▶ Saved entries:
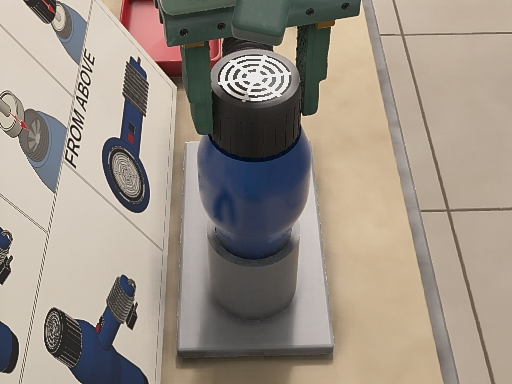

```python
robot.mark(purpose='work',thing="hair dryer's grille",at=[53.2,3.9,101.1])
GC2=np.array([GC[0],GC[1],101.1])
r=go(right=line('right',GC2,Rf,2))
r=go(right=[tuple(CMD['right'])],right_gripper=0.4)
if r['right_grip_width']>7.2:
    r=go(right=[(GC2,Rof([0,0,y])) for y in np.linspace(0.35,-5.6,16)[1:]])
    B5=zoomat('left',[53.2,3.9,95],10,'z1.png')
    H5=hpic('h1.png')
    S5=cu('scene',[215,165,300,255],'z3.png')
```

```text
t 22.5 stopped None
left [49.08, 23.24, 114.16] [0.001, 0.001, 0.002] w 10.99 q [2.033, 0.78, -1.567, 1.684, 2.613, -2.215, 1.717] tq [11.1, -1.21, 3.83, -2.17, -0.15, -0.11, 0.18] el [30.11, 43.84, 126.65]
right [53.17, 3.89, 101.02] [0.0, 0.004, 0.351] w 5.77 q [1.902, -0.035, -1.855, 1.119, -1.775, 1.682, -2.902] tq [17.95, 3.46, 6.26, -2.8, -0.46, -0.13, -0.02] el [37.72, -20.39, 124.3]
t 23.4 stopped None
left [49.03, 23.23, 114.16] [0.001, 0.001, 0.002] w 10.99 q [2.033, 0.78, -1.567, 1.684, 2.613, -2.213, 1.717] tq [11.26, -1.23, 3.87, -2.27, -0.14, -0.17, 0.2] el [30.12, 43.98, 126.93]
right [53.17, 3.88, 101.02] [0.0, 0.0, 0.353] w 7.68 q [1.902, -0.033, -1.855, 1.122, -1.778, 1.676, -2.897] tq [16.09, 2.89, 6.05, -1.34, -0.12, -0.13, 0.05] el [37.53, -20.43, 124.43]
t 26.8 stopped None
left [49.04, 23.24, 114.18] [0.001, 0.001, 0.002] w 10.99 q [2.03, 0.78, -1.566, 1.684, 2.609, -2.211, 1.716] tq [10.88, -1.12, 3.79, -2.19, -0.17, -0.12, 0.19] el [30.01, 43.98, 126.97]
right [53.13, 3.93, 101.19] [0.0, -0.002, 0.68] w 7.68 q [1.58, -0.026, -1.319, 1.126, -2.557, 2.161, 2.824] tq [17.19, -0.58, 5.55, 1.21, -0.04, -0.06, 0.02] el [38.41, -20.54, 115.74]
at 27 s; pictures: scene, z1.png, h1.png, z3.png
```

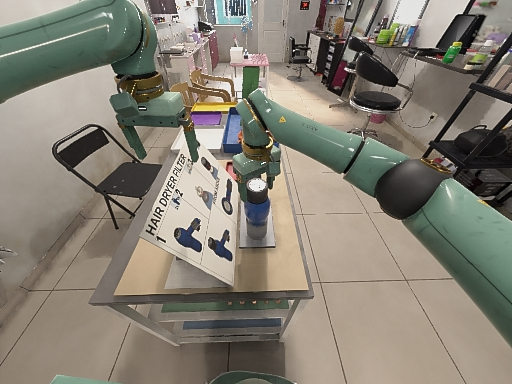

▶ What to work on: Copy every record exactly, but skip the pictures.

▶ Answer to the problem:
```python
robot.mark(purpose='work',thing="hair dryer's grille",at=[53.2,3.9,101.1])
GC2=np.array([GC[0],GC[1],101.1])
r=go(right=line('right',GC2,Rf,2))
r=go(right=[tuple(CMD['right'])],right_gripper=0.4)
if r['right_grip_width']>7.2:
    r=go(right=[(GC2,Rof([0,0,y])) for y in np.linspace(0.35,-5.6,16)[1:]])
    B5=zoomat('left',[53.2,3.9,95],10,'z1.png')
    H5=hpic('h1.png')
    S5=cu('scene',[215,165,300,255],'z3.png')
```

```text
t 22.5 stopped None
left [49.08, 23.24, 114.16] [0.001, 0.001, 0.002] w 10.99 q [2.033, 0.78, -1.567, 1.684, 2.613, -2.215, 1.717] tq [11.1, -1.21, 3.83, -2.17, -0.15, -0.11, 0.18] el [30.11, 43.84, 126.65]
right [53.17, 3.89, 101.02] [0.0, 0.004, 0.351] w 5.77 q [1.902, -0.035, -1.855, 1.119, -1.775, 1.682, -2.902] tq [17.95, 3.46, 6.26, -2.8, -0.46, -0.13, -0.02] el [37.72, -20.39, 124.3]
t 23.4 stopped None
left [49.03, 23.23, 114.16] [0.001, 0.001, 0.002] w 10.99 q [2.033, 0.78, -1.567, 1.684, 2.613, -2.213, 1.717] tq [11.26, -1.23, 3.87, -2.27, -0.14, -0.17, 0.2] el [30.12, 43.98, 126.93]
right [53.17, 3.88, 101.02] [0.0, 0.0, 0.353] w 7.68 q [1.902, -0.033, -1.855, 1.122, -1.778, 1.676, -2.897] tq [16.09, 2.89, 6.05, -1.34, -0.12, -0.13, 0.05] el [37.53, -20.43, 124.43]
t 26.8 stopped None
left [49.04, 23.24, 114.18] [0.001, 0.001, 0.002] w 10.99 q [2.03, 0.78, -1.566, 1.684, 2.609, -2.211, 1.716] tq [10.88, -1.12, 3.79, -2.19, -0.17, -0.12, 0.19] el [30.01, 43.98, 126.97]
right [53.13, 3.93, 101.19] [0.0, -0.002, 0.68] w 7.68 q [1.58, -0.026, -1.319, 1.126, -2.557, 2.161, 2.824] tq [17.19, -0.58, 5.55, 1.21, -0.04, -0.06, 0.02] el [38.41, -20.54, 115.74]
at 27 s; pictures: scene, z1.png, h1.png, z3.png
```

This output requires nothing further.